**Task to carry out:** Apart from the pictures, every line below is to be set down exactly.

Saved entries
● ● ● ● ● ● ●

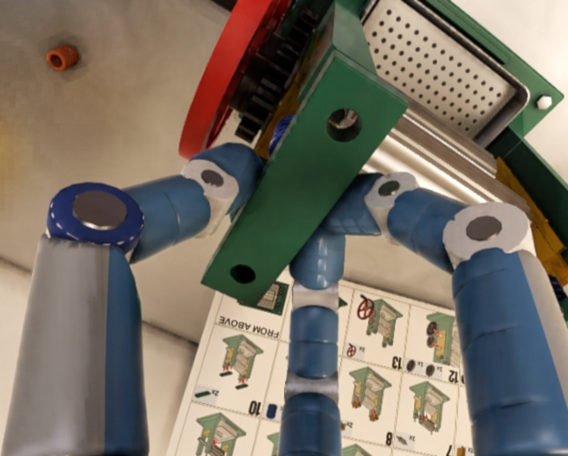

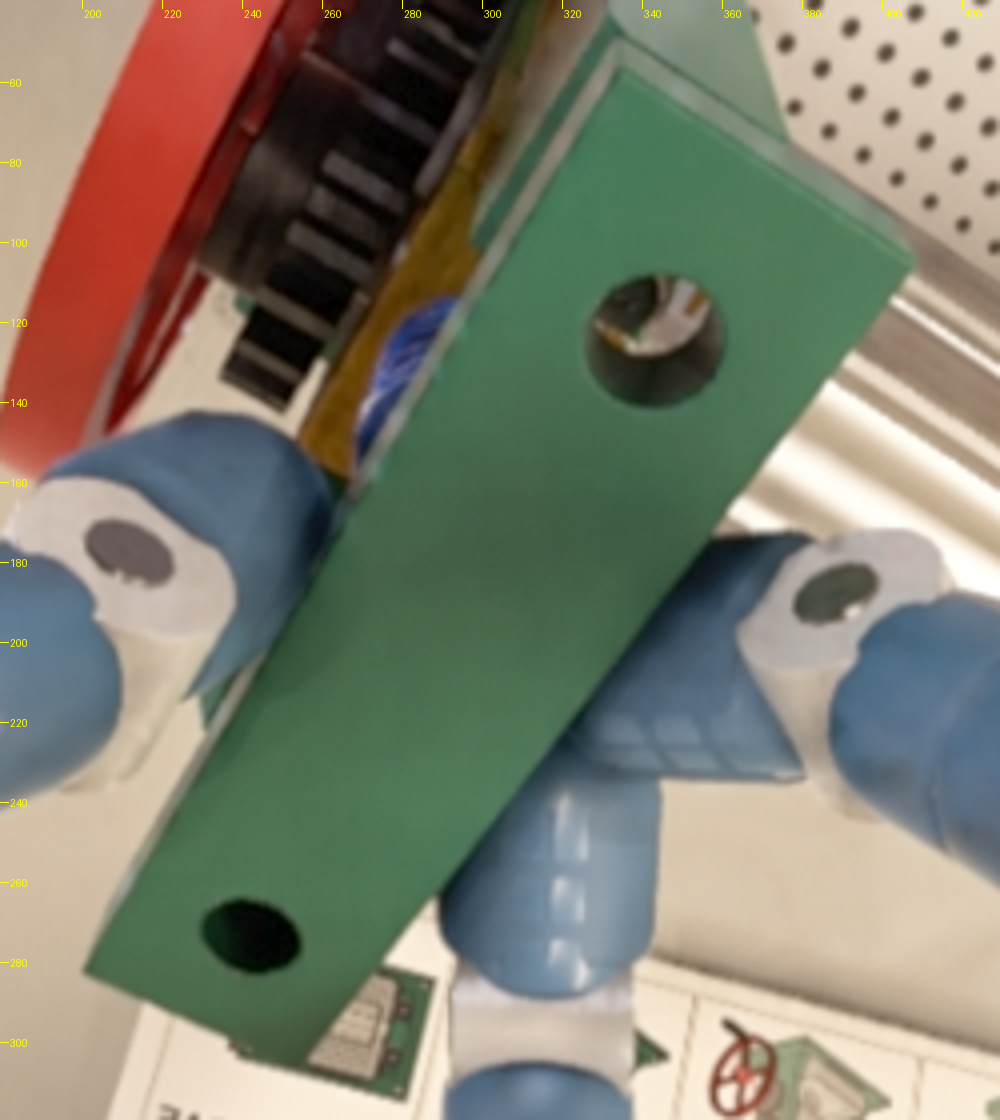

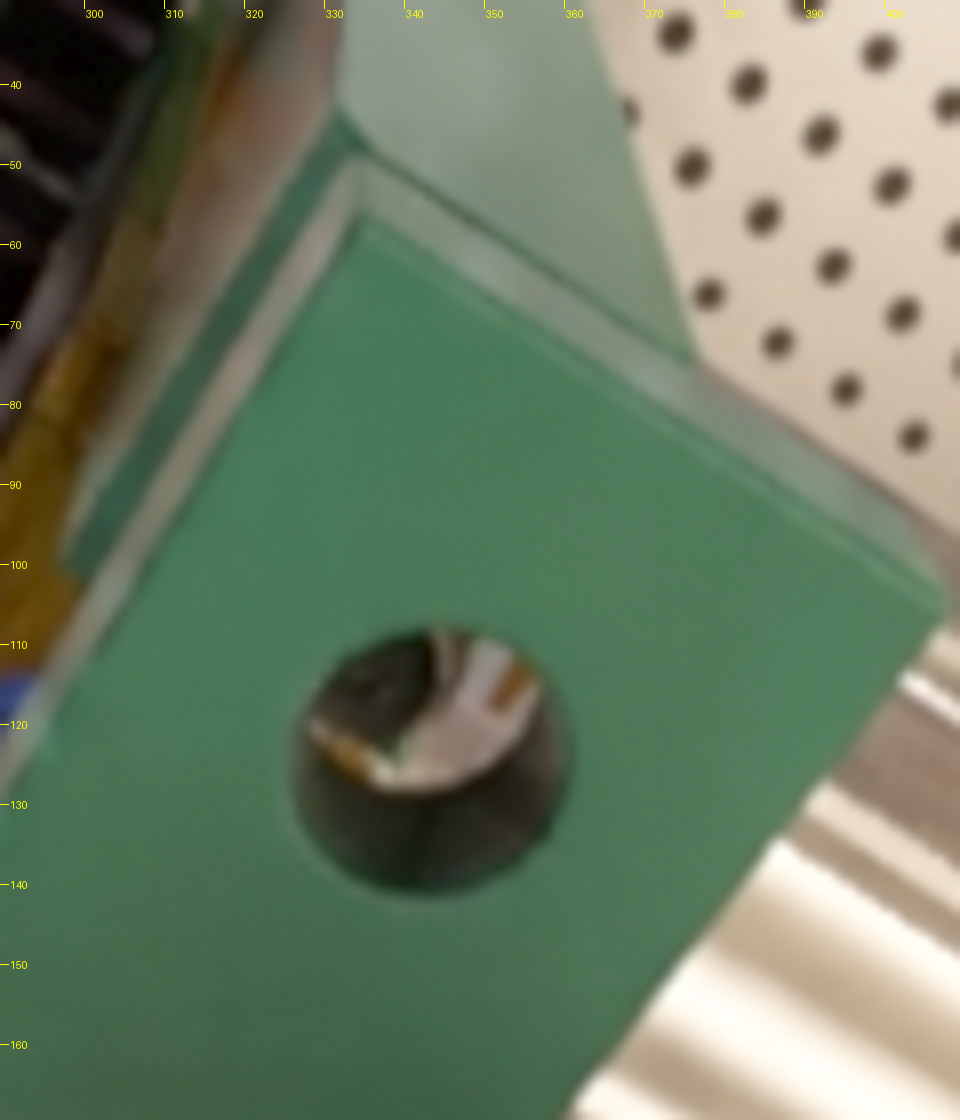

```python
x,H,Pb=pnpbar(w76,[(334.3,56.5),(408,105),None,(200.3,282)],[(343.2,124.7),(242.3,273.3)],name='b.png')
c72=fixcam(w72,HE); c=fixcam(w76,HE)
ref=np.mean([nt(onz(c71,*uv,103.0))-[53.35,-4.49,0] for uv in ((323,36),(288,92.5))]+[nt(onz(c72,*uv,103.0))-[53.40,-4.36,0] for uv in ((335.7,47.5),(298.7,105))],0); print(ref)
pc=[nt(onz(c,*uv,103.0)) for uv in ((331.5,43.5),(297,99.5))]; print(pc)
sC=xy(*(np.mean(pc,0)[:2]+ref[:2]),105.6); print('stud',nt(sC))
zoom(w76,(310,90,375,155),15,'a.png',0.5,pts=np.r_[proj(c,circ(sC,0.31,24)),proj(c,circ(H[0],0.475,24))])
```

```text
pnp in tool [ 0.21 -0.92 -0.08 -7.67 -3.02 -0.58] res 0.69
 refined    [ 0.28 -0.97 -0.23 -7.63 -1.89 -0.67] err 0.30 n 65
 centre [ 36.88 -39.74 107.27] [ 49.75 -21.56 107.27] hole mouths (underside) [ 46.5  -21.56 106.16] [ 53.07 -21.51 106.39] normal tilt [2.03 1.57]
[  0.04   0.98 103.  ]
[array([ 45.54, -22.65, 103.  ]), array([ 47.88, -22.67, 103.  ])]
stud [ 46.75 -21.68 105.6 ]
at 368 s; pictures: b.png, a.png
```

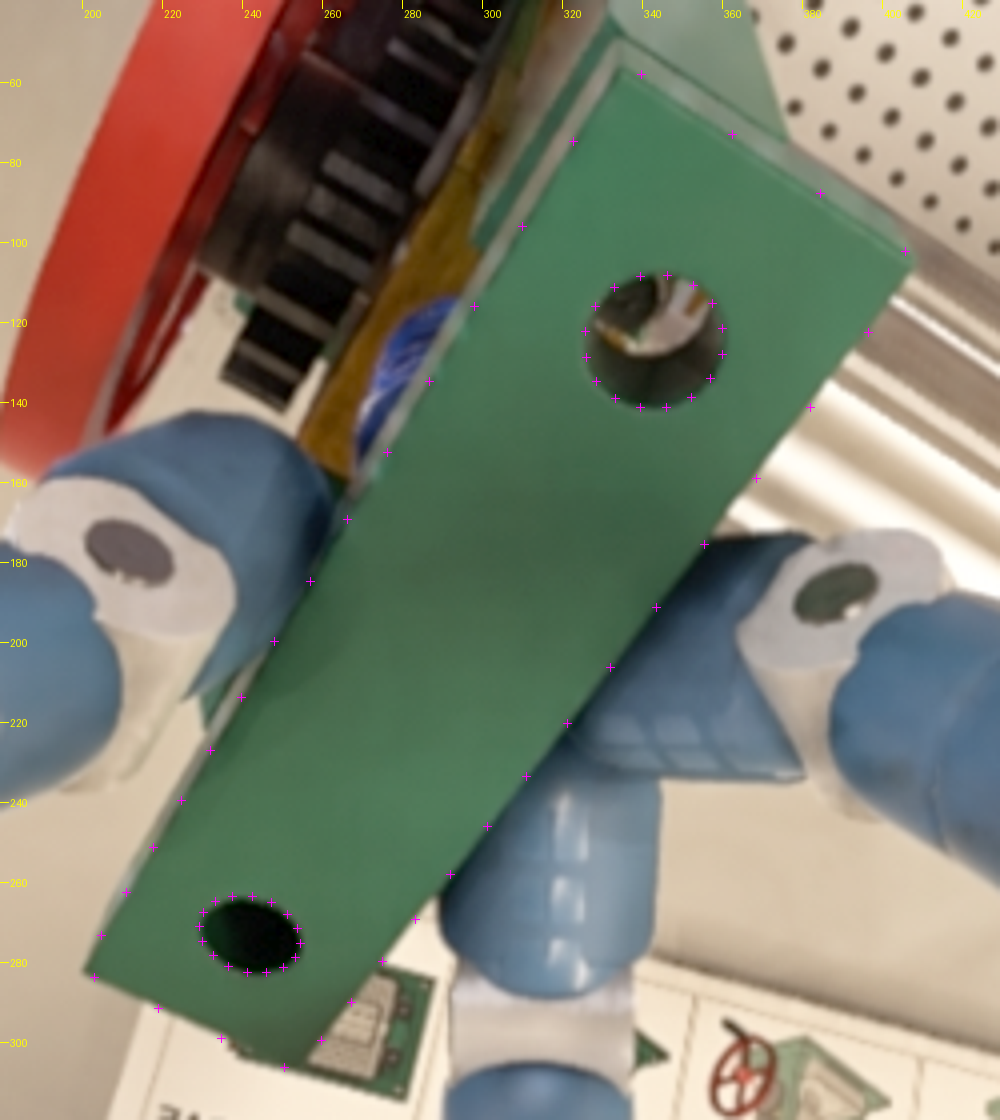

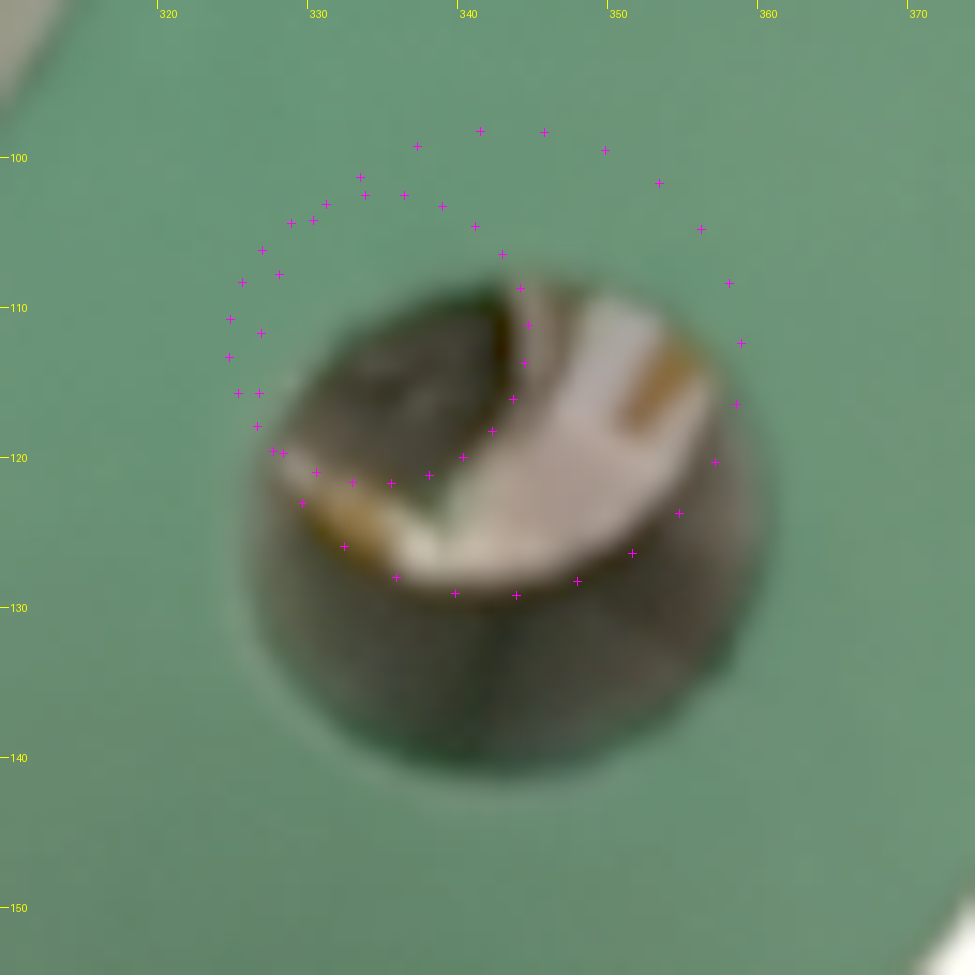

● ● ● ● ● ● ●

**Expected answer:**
```python
x,H,Pb=pnpbar(w76,[(334.3,56.5),(408,105),None,(200.3,282)],[(343.2,124.7),(242.3,273.3)],name='b.png')
c72=fixcam(w72,HE); c=fixcam(w76,HE)
ref=np.mean([nt(onz(c71,*uv,103.0))-[53.35,-4.49,0] for uv in ((323,36),(288,92.5))]+[nt(onz(c72,*uv,103.0))-[53.40,-4.36,0] for uv in ((335.7,47.5),(298.7,105))],0); print(ref)
pc=[nt(onz(c,*uv,103.0)) for uv in ((331.5,43.5),(297,99.5))]; print(pc)
sC=xy(*(np.mean(pc,0)[:2]+ref[:2]),105.6); print('stud',nt(sC))
zoom(w76,(310,90,375,155),15,'a.png',0.5,pts=np.r_[proj(c,circ(sC,0.31,24)),proj(c,circ(H[0],0.475,24))])
```

```text
pnp in tool [ 0.21 -0.92 -0.08 -7.67 -3.02 -0.58] res 0.69
 refined    [ 0.28 -0.97 -0.23 -7.63 -1.89 -0.67] err 0.30 n 65
 centre [ 36.88 -39.74 107.27] [ 49.75 -21.56 107.27] hole mouths (underside) [ 46.5  -21.56 106.16] [ 53.07 -21.51 106.39] normal tilt [2.03 1.57]
[  0.04   0.98 103.  ]
[array([ 45.54, -22.65, 103.  ]), array([ 47.88, -22.67, 103.  ])]
stud [ 46.75 -21.68 105.6 ]
at 368 s; pictures: b.png, a.png
```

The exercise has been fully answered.